Pedro Guillén

Dr. Pedro Guillén

Pedro Guillén, founder and president of Clínica Cemtro, president of the Doctor Pedro Guillén Foundation, Extraordinary Professor and Honorary Dean of the Catholic University of Murcia, and Honorary Member of the Royal European Academy oF Doctors (READ), presented last December—through the communication channels of the Real Academia Nacional de Medicina de España, of which he is a Full Member—the study with which he was inducted into the READ last year: “Genuphony: the ‘language of the knee’”. In this work, Guillén underscores the importance of traumatologists listening above all to the testimony and the sounds or noises produced by their patients’ knees. The study addresses the embryology and development of joints, the anatomy of the knee, how the joint functions at rest, after exertion and following trauma, the synovial environment, “chondropenia,” the neural pattern of the knee, its specific characteristics and the most frequent injuries, as well as what the expert himself calls “genuphony”—the knee’s own language.

“I have great affection for the knee, and that is why I have been studying it for more than 50 years, with the sole aim of understanding it better and recognizing its signs and complaints. I wanted to know how it behaved after intense exertion without injury, after trauma, after extracting synovial fluid, and after rest. We performed arthrocentesis on the patient’s healthy knee and thus compared the data. The combination of the signs reported by the patient and those we obtain through examination—signs that the knee keeps ‘asleep’—constitute the ‘voices of the knee.’ Because the ‘voice’ expressed by a knee after a pivoting movement on a single supporting leg, with early severe effusion, loss of the final degrees of extension and blood inside the joint, is not the same as the ‘voice’ of the same knee after the same movement but with only clear synovial fluid. In the first case, unless proven otherwise, the knee has suffered an anterior cruciate ligament tear; in the second, it is a synovitis without rupture of capsuloligamentous or bony structures that would produce hemarthrosis,” explains the academic.

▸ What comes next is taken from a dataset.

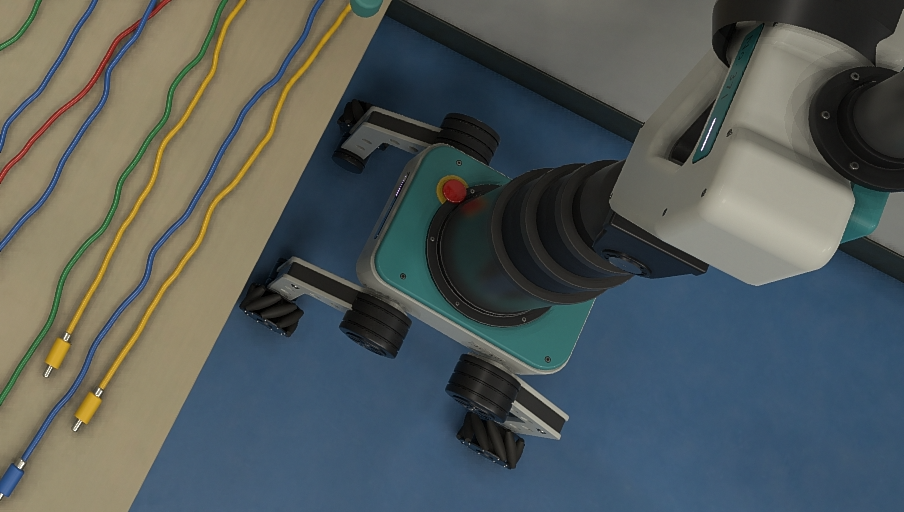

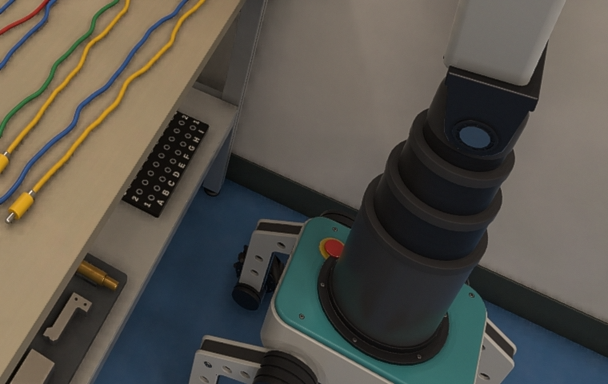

In his study, Guillén also addresses the most common knee injuries, particularly in the sports context, highlighting the importance of partial meniscectomy and meniscal repair rather than total removal, and emphasizing the relevance of a detailed medical history for the diagnosis of meniscal injuries. He also stresses the role of articular cartilage, its innervation, and “chondropenia,” the term he uses to refer to cartilage deficiency. In the evaluation and diagnosis of meniscal injuries, the expert highlights the importance of anamnesis and clinical examination, and describes some of the main symptoms and mechanical signs that help identify specific pathologies before deciding on treatment options, including arthroscopic surgery, especially in athletes.

A pioneer of arthroscopy in Spain, Guillén is also a member of the Academia Nacional de Cirugía de España, the Real Academia Nacional de Farmacia, the European College of Sports Traumatology, and the Spanish Committee of Sports Medicine, as well as an Honorary Member of the Arthroscopy Association of North America. He has received some of Spain’s highest civil distinctions, including the Medal for Merit in Work, the Grand Cross of the Order of Dos de Mayo, and the Medal of Honor for the Promotion of Invention, among other top-level awards. In the academic and research fields, he promotes the Pedro Guillén Chair of Regenerative Medicine.